Analyse - Tease out an argument structure and identify: a central claim, core reasons and objections to that claim; reasons and objections to the core propositions; and the sources of these propositions.

Evaluate – Examine the information and assess its: credibility; relevance to the central claim and other important propositions; logical strength; the balance of evidence; and the bias of the evidence.

Infer – Gather only the credible, relevant and logical evidence, while at the same time keeping an eye out for the balance and bias of the evidence; and draw a reasonable conclusion. To double-check your thinking, re-evaluate and see if the same conclusion should be drawn.

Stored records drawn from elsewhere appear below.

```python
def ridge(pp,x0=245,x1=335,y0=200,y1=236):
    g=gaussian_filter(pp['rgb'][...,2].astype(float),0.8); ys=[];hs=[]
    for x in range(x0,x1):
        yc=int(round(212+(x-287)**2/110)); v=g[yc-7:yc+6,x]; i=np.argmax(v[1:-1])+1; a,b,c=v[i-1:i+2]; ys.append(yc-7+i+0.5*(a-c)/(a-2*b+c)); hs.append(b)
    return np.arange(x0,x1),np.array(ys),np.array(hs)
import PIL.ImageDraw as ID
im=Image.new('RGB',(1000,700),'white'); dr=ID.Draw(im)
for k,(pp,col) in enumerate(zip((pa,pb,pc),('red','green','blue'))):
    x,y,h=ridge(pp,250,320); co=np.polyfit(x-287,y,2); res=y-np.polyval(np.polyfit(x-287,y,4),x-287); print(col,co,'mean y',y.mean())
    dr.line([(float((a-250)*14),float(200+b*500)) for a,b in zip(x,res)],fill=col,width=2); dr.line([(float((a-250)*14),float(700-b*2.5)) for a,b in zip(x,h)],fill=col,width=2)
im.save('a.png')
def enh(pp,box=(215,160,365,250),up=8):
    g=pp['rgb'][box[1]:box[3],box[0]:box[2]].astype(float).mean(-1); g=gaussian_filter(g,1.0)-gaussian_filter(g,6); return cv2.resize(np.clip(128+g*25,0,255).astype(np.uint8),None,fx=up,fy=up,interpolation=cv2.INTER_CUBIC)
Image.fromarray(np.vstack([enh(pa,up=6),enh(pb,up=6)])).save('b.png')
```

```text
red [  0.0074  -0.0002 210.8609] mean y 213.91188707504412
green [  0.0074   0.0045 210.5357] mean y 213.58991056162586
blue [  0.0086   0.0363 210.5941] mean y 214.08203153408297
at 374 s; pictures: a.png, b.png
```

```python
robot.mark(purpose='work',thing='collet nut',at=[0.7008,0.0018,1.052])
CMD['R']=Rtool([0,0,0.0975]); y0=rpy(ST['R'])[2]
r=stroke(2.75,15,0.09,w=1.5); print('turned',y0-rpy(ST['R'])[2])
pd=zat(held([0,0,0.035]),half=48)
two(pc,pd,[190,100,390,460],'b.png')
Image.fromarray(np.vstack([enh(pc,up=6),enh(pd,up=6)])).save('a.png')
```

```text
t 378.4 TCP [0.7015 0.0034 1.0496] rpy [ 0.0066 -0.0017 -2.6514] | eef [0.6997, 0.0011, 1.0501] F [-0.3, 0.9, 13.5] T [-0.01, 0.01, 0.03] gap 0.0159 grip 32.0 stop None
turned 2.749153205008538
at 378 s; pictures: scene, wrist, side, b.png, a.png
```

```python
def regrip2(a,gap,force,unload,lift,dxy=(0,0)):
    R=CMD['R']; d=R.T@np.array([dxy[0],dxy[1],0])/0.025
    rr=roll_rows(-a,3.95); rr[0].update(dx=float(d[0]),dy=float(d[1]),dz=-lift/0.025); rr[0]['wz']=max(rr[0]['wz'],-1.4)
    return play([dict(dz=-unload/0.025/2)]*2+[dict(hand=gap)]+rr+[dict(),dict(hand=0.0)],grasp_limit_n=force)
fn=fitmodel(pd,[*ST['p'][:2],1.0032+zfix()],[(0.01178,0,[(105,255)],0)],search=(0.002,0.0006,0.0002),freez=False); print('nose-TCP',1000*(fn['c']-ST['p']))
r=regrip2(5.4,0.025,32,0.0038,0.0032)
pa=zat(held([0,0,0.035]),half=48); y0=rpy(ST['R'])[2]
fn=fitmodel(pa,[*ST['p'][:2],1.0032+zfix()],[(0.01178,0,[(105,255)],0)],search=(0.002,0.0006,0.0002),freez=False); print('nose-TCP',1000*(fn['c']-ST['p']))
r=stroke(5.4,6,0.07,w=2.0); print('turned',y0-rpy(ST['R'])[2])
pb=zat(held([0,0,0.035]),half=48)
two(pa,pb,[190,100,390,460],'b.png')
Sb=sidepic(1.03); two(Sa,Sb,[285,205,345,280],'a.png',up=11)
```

This may seem straightforward, but to think critically, we must conduct reflective judgment at the same time. That is, while we conduct these three steps (i.e. analysis, evaluation and inference), we must not only acknowledge the nature, limits and certainty of both the information we’ve been provided and our own knowledge; but also how these factors can affect how we both defend our judgments and recognise that our views might be falsified by additional evidence obtained at a later time (see King & Kitchener, 1994). In a practice, this means that we must be open to admitting that we don’t know or that we might be wrong, even after we have spent a lot of time thinking about something. As I mentioned in my last piece, people love to be right; but they hate being wrong more. Personally, I’d much rather admit uncertainty to being wrong!

Conducting the three core skills of CT, addressed above, is easier for some than others. However, what makes it tricky is the need for reflective judgment throughout the process. Being successful at reflective judgment takes a certain type of individual, with certain types of dispositions (Dwyer et al., 2016; Dwyer, Hogan & Stewart, 2015; Ennis, 1987; 1991; Halpern, 2014).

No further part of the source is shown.